Marmaris, Türkiye’nin güzel doğa manzaralarından birine ev sahipliği yapmaktadır. Ancak, 21 Haziran 2022'de gerçekleşen büyük bir yangın, bölgedeki 4 bin 392 hektarlık orman alanını kül etti. Yangın, gece hava koşullarının elverişsizliği ve rüzgarın etkisiyle hızla yayıldı. Ancak, 3 yıl sonra bu ağaçsız alan, doğanın mucizesiyle yeniden canlanıyor. Muğla Orman Bölge Müdürlüğü tarafından başlatılan ağaçlandırma çalışmaları sonucunda, yangında zarar gören alanlara tohum ekildi ve bu tohumlar fidana dönüştü. Bu sürecin detayları ise birlik ve dayanışmanın ne denli önemli olduğunu bir kez daha gözler önüne seriyor.
Marmaris Bördübet mevkisinde yaşanan bu büyük yangın, Türkiye'nin en büyük doğal felaketlerinden biri olarak kayıtlara geçti. Yangın söndürme çalışmalarına 44 helikopter, 13 uçak, 3 insansız hava aracı ve 613 arazöz ile 203 iş makinesi katıldı. 119 su tankeri ve 28 TOMA’dan oluşan 5 bin 700 kişilik bir ekibin çalışmalarıyla yangın kontrol altına alındı. Yangının çıkmasına sebep olan nedenler henüz tam olarak belirlenebilmiş değil, ancak doğanın koruma altında tutulmasının gerekliliği bir kez daha gözler önüne serilmiş oldu.

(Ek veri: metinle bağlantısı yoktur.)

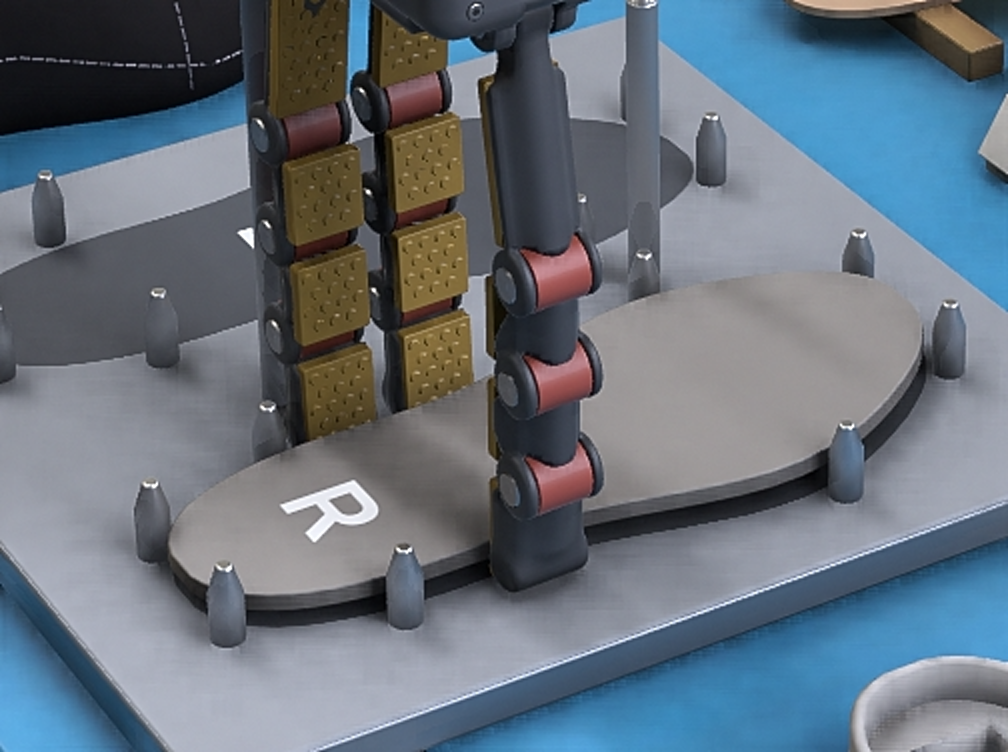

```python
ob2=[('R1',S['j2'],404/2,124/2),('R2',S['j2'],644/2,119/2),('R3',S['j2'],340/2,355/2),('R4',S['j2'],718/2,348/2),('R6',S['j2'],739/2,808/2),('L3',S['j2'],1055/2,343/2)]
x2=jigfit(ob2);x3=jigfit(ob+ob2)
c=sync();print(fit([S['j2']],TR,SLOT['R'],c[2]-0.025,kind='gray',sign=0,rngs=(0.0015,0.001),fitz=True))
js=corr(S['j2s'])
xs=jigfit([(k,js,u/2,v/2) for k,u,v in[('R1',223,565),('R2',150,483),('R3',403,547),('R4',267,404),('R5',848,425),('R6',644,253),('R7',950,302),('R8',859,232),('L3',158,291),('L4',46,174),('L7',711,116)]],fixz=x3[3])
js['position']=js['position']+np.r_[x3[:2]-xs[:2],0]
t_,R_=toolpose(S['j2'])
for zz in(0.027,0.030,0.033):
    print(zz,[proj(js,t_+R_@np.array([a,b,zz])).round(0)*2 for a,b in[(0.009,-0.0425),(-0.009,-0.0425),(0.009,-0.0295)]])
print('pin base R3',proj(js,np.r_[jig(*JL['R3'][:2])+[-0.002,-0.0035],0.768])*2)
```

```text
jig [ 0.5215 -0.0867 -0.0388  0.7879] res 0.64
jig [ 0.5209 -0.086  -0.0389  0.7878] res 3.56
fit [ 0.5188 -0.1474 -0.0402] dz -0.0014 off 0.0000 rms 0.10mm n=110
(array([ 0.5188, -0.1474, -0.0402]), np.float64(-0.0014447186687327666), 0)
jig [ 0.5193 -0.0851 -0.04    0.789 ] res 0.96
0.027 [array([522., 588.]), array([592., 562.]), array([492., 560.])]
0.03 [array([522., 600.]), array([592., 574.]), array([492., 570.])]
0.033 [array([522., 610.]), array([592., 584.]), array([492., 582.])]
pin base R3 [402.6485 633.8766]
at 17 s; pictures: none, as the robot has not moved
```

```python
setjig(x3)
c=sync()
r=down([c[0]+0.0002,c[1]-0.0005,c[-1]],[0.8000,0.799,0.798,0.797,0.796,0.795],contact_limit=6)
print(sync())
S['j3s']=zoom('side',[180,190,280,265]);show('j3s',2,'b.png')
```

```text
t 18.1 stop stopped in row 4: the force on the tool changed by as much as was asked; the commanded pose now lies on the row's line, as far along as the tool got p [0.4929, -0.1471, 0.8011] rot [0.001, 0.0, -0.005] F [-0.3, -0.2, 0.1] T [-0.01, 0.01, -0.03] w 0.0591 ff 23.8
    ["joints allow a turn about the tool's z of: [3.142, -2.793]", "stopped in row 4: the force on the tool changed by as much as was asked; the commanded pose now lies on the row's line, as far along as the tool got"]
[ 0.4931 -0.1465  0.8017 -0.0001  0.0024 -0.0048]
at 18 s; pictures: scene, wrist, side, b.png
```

Yangının ardından Muğla Orman Bölge Müdürlüğü, yanan alanlarda hemen yeniden doğuş sürecine başladı. Yanan ağaçların hızla temizlenmesi ile birlikte, ilk fidanlar Milli Ağaçlandırma Seferberliği kapsamında 11 Kasım'da toprakla buluşturuldu. Doğal ve suni gençleştirme yöntemleri kullanılarak, bölgenin yeşermesi için gerekli adımlar atıldı. Tohum atma ve dal serme çalışmaları da gerçekleştirildi. Bu çabalar, doğanın kendi kendini yenileme sürecine katkıda bulundu ve şu anda 4 bin 392 hektarlık alanda yeşil bir örtü oluşturulmaya başlandı.

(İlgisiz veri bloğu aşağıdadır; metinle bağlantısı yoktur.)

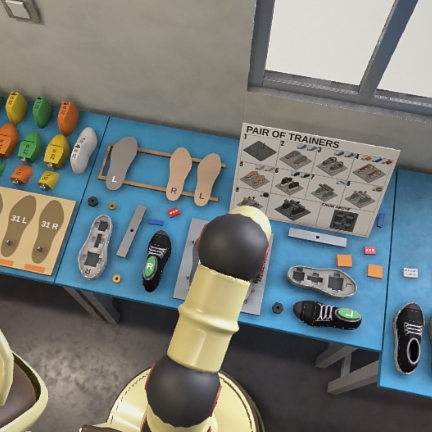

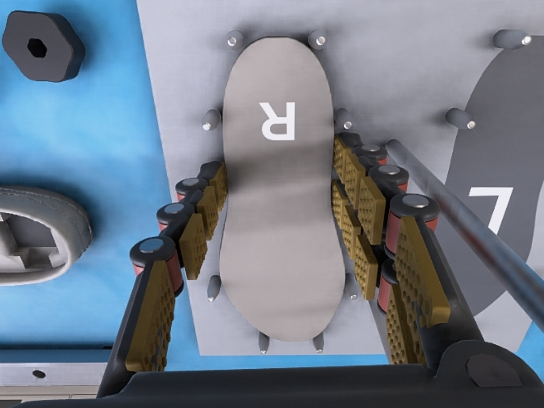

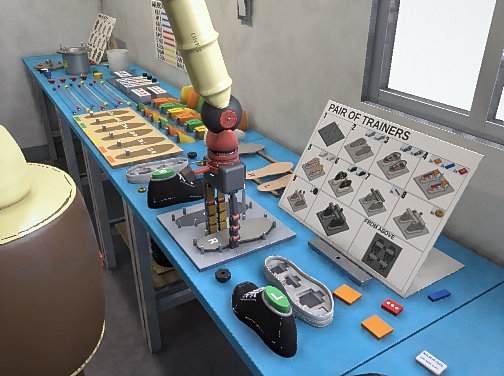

Bu süreç, sadece biyolojik bir yeniden doğuş değil; aynı zamanda insanlığın doğa ile olan ilişkisini yeniden gözden geçirmesi için bir fırsat sunuyor. Yangın sonrası yapılan ağaçlandırma çalışmaları, yerel halkın da bu sürece katkıda bulunmasını sağladı. Marmaris'e ve çevresindeki doğal alanlara tekrar sahip çıkmak, yerel toplulukların yanında çevre gönüllülerinin de desteğiyle mümkün hale geldi. Bu durum, bölgenin ekosisteminin yeniden inşasında kritik bir rol oynadı ve yeniden ağaçlandırma projelerinin önemini bir kez daha gündeme taşıdı.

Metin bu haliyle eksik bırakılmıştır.